In reviewing a sentence imposed by a trial court, the appellate court must (a) determine if the sentencing guidelines were violated; (b) review the aggravating and mitigating factors found to determine whether the court's consideration of those factors was based upon competent credible evidence in the record; and (c) if the court imposed a sentence in accordance with the statutory mandates, whether the sentence was clearly unreasonable so as to shock the judicial conscience. State v. Roth, 95 N.J. 334, 364 (1984). We should not substitute our judgment for that of the trial judge. State v. O'Donnell, 117 N.J. 210, 215 (1989). Reviewed under these standards, we are satisfied the trial court appropriately weighed the aggravating factors in determining the length of defendant's sentence.
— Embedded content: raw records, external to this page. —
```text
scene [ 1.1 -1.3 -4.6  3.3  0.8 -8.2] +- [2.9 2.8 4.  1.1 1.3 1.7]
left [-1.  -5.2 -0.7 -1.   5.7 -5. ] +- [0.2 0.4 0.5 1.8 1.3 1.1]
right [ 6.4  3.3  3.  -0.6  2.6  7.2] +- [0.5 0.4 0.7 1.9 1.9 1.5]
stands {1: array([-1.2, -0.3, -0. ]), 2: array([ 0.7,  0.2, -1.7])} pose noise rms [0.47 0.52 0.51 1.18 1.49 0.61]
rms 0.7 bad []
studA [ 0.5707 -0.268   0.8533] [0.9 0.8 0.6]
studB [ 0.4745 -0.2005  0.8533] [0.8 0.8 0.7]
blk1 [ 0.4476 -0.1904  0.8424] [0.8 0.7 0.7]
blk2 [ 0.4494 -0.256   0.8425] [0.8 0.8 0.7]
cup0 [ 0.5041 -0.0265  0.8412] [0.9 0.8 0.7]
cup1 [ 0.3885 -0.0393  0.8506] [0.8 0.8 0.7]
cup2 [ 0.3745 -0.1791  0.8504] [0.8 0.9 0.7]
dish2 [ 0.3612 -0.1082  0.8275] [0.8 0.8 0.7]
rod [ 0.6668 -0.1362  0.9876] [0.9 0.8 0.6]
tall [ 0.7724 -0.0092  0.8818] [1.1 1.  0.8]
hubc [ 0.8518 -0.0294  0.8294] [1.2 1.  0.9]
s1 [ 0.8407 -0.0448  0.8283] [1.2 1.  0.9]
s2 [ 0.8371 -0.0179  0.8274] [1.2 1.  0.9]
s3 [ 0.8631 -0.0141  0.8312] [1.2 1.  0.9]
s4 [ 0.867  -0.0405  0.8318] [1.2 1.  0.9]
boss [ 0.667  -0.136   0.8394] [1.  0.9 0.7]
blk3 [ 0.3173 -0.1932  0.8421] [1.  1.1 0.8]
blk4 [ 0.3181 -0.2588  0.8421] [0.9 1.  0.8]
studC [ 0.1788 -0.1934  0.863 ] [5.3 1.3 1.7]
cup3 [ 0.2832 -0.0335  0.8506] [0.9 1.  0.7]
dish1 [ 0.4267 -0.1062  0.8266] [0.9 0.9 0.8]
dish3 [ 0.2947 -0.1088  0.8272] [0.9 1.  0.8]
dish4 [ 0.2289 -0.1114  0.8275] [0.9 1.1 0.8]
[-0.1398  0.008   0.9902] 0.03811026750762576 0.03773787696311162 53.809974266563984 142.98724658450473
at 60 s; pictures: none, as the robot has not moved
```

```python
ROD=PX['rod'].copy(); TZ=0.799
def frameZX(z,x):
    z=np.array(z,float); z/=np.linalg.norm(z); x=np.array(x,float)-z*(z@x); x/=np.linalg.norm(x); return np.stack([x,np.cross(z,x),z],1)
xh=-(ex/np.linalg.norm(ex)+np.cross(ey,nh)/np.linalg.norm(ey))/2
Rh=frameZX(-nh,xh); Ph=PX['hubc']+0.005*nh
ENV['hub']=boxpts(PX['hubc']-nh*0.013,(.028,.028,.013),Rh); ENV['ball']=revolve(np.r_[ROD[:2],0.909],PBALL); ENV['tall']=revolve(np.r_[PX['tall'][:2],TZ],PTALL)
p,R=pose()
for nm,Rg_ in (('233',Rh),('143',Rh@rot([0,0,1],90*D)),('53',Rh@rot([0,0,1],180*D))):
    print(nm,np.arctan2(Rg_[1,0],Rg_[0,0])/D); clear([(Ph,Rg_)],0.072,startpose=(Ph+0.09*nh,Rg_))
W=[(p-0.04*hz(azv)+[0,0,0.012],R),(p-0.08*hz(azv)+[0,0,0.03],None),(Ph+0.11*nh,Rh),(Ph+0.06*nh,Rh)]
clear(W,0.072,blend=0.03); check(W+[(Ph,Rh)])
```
Finally, the court did not impermissibly "double count" elements of aggravated manslaughter. See State v. Kromphold, 162 N.J. 345, 353 (2000) (stating a court may not "use evidence both for sentencing purposes and to establish an element of the offense"). Defendant exceeded the elements of the offense by shooting defendant multiple times, and in the back. Nor did the court impermissibly punish defendant for going to trial by concluding that his attitude placed him at a high risk of reoffending. See State v. Carey, 168 N.J. 413, 426-27 (2001) (holding that evidence of defendant's denial was probative of risk of reoffending). The court's sentence does not "shock the judicial conscience" and we discern no basis to disturb it. Roth, supra, 95 N.J. at 365.